Cuando las fuerzas me fallan, madre, alzo la vista al cielo y miro la inmensidad de la bóveda estrellada con sus miles de luciérnagas en llamas. Esos diminutos puntos de luz son los que dice el que va a manejar la barca que nos van a guiar hasta España. No sé cómo puede saber qué estrella hay que seguir, yo no las distingo, madre, para mí todas son iguales. Pero de entre todas esas estrellas, yo he elegido una, y cada noche la miro y le pido por mí y por todos los que vienen conmigo.
El mar me aterra, madre, es como un desierto de agua, violento e infinito, que no tiene nada que ver con nuestro río, pero el deseo de llegar a España es más fuerte que el miedo. Me han aconsejado que si nos descubre la policía, que no hable, que no diga ni mi nombre, ni mi edad, ni de dónde vengo. Allí la policía no pega, madre. Te dan mantas y comida y un techo para vivir. Es otro mundo, madre. ¿Recuerdas lo que el viejo Adama nos contaba de cuando fue a visitar a Coumare a Francia? Eso es lo que yo quiero, madre.
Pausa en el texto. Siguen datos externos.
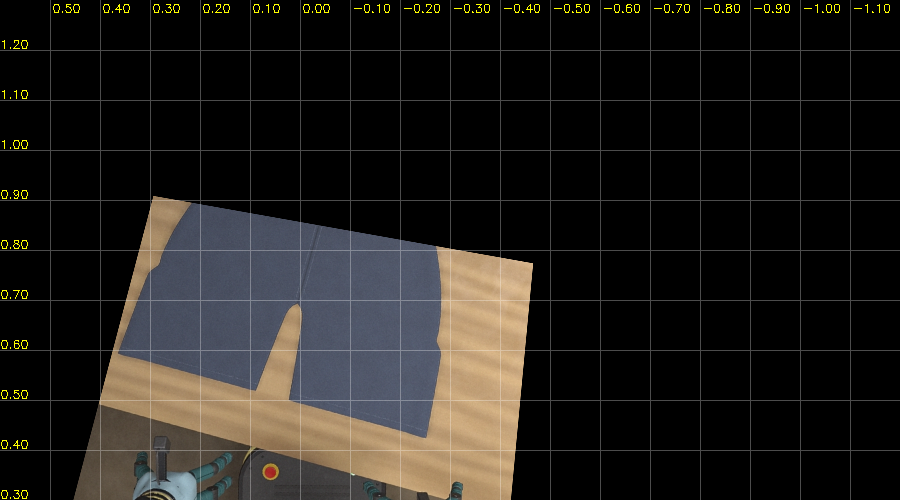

Primero, España, y después, Francia. Y en cuanto pueda, os mandaré dinero y os vendréis conmigo. Todos: tú, padre y todos mis hermanos. Os vendréis conmigo a Francia y tendremos nuestra propia casa y un coche nuevo. Tendremos un coche, madre. Grande, muy grande. ¡El más grande que haya será para nosotros! Y yo te pasearé por las calles asfaltadas, madre, como en las películas.
He visto la barca en la que vamos a ir y tampoco se parece en nada a las nuestras. Si te soy sincero, ya echo de menos salir a pescar. También echo de menos el trino de la amaranta; el sentarme a la sombra de una boscia a ver el vuelo torpe y hermoso de las mariposas que liban el néctar de sus flores. Echo de menos todo lo que antes odiaba, madre. Ahora que aquí todo es silencio y nadie habla con nadie por el miedo a que los que mandan se enfaden, recuerdo las charlas interminables con Moussa y las risas mientras cosíamos las redes, soñando cómo sería vivir en Europa. Pobres, pero felices, madre. Ahora, en este pueblo marroquí, escondidos como animales, envueltos en el ropaje innoble de la noche, nadie sonríe y nadie parece feliz. Pero es un mal trago necesario, madre.
Esto pronto pasará, madre, y les contaremos esta aventura a los nietos que tendrás porque he conocido a una mujer en este viaje. Me ayuda cuando no puedo caminar y, a veces, comparto mi pan con ella. Ella fue la que me curó las plantas de los pies. Nunca la dejo sola, madre, porque si para mí es duro, imagínate para una mujer. Ellas lo pasan aún peor. Aquí hay hombres muy malos, pero ella es tan dura como una roca. Es muy hermosa, madre. Ya verás cuando la conozcas: tiene ojos de serval y su voz suena como el canto del gorrión del desierto. Ya verás cuando la conozcas. Estoy seguro de que os llevaréis muy...»
A partir de este punto la nota se vuelve ilegible y la cabo Álvarez-García, de la Guardia Civil de Las Palmas de Gran Canaria, no puede seguir leyendo. La tinta de la carta se ha corrido y el papel está demasiado mojado. Suspira y de nada sirve el titánico esfuerzo que hace para tratar de contener una lágrima que rueda agónicamente por su mejilla, sin prisa por llegar hasta la comisura de sus labios. Mira a los dos chicos de la Cruz Roja, les da la carta y les pide que, por favor, no la tiren a la basura. Así, en presencia de las autoridades judiciales, ve cómo el chaval de la funeraria sube con un gesto mecánico la cremallera de la bolsa de plástico negro que engulle el cadáver del joven Aliou, que murió ahogado a treinta millas de las costas españolas sin saber que sus sueños, aunque hubiese llegado a la vieja, podrida y decadente Europa, jamás se habrían cumplido.